L'histoire :
Annie Sullivan est une orpheline de Boston au caractère bien trempé. Elle a fait toute sa scolarité à l’institut Perkins, car elle était presque aveugle à la naissance. Après quelques opérations, Annie a recouvré la vue. Le directeur Mr Anagnos apprécie beaucoup Annie, malgré son caractère impertinent, et lui donne un travail : elle sera préceptrice d’une jeune enfant sourde et aveugle, Helen Keller. Annie intègre donc le quotidien de la famille Keller, mais les débuts avec Helen sont très difficiles. L’enfant est rebelle et ne communique pas du tout. Annie tente de lui apprendre un langage particulier avec les mains et une technique simple : pour obtenir un objet, Helen doit l’épeler avec ses doigts. Cependant, l’évolution est lente et difficile. Helen est souvent sujette à des crises de colère fortes. Annie doit faire preuve de discipline et d'opiniâtreté, tout en gagnant la confiance de l'enfant. Un défi d’autant plus difficile que la préceptrice est elle-même fragile et peu équilibrée. Annie comprend alors qu’elle doit s’isoler avec Helen, car l’enfant obtient trop facilement ce qu’elle veut de ses parents, ce qui entrave son éducation. En se mettant à l’écart, Annie pourra plus facilement contrôler Helen.

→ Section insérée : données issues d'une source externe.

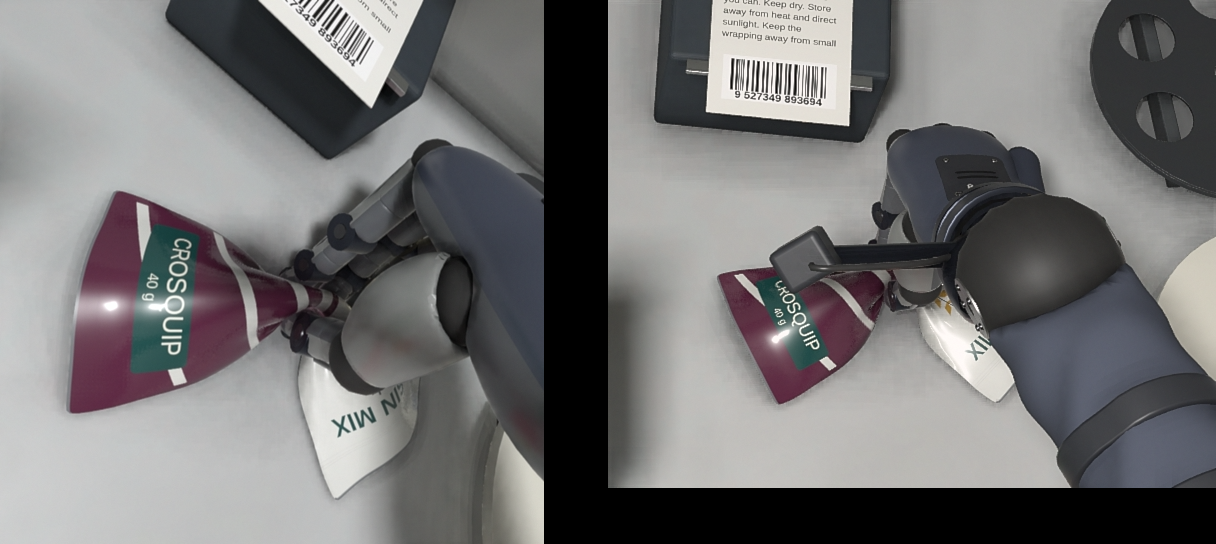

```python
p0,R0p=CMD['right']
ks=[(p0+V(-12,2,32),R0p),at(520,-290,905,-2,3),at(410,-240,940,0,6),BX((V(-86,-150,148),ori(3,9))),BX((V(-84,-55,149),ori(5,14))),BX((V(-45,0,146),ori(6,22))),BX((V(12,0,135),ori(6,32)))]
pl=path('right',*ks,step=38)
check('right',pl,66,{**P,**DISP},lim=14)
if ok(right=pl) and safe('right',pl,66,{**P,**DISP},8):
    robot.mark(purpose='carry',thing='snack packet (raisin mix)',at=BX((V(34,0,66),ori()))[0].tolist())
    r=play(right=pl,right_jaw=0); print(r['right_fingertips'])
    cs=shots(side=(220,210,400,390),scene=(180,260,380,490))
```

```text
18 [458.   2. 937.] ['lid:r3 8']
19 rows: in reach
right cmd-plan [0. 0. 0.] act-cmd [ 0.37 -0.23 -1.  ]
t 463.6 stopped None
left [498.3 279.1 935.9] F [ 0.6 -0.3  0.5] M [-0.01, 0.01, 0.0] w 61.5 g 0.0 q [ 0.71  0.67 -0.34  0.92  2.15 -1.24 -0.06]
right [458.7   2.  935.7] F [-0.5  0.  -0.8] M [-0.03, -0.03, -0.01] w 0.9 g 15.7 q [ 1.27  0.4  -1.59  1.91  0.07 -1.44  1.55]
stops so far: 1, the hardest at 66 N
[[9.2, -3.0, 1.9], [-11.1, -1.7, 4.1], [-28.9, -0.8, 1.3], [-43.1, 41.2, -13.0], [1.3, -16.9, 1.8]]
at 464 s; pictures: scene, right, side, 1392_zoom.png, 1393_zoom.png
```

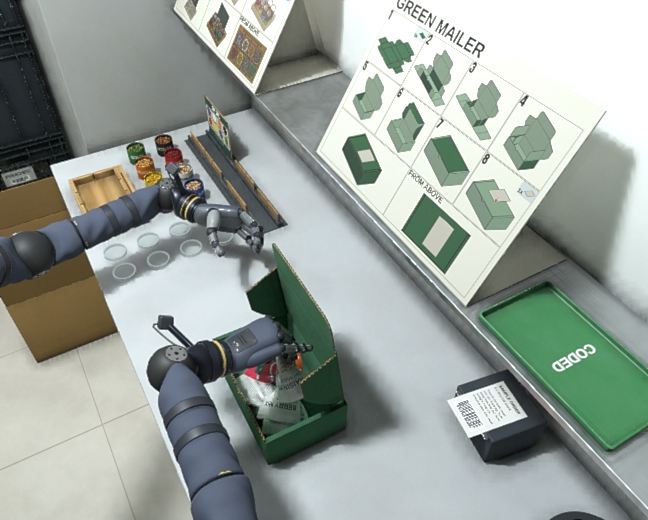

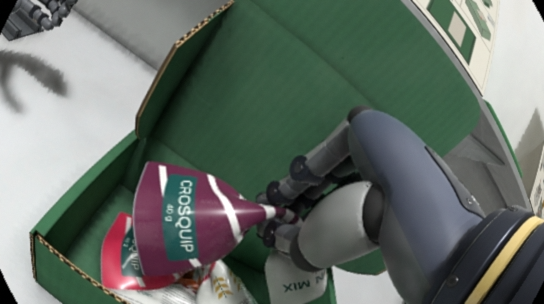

Ce qu'on en pense sur la planète BD :
L’histoire incroyable d’Annie Sullivan et d’Helen Keller est une histoire vraie qui a été de nombreuses fois racontée en livres, puis en films. La bande dessinée s’attaque donc à une véritable légende américaine. L’album est dense puisqu'il s'appuie sur un gaufrier régulier de 16 cases par planche, sur 86 pages. Et le sujet est ambitieux : il s’attache à montrer l’éducation improbable d’une sourde aveugle par une orpheline elle aussi quasi aveugle ! Les étapes d’apprentissage sont des grands moments de l’histoire et sont également authentiques : Annie tente le tout pour le tout afin de communiquer avec Helen et invente même un langage qui se base sur le toucher. Helen étant à la fois sourde et aveugle, le langage des signes ne suffit pas : les deux filles vont alors communiquer en se touchant les mains au rythme des lettres et des mots utiles. Dès lors, Helen Keller est presque née une deuxième fois : elle passe de l’état sauvage (on la voit régulièrement exploser de rage) à l’état « civilisé ». L’enfant progresse si rapidement qu’elle finit même par écrire un conte ! Il faut noter qu’Helen Keller écrira des livres, bien plus tard. Cette étonnante transformation est superbement racontée par Joseph Lambert. Sur un rythme lent mais très réaliste, on suit pas à pas l’éducation impossible menée par Annie Sullivan. Le dessin est certes peu attrayant de prime abord, mais Lambert joue avec les partis-pris graphiques de façon habile et émouvante. Ainsi, on bascule parfois dans la tête d’Helen et le dessin se fait alors sombre, comme un cliché en négatif. Ces moments d'introspection d’une enfant aveugle sont particulièrement touchants et paradoxalement expressifs. C’est toute la force et la signification de cet album : malgré ses handicaps terribles, Helen va découvrir le langage et s’ouvrir aux connaissances dans une soif de découverte inextinguible. Au-delà de cette expérience hors norme, c’est aussi l’histoire d’une amitié magnifique entre une perceptrice démolie par la vie et une enfant handicapée. Leur rapport complexe est parfaitement décrit, sans exagération ni faux-semblant. Les personnages (et notamment Anagnos) sont touchants de réalisme et de sensibilité. Une histoire vraie, totalement incroyable et racontée avec simplicité et beauté.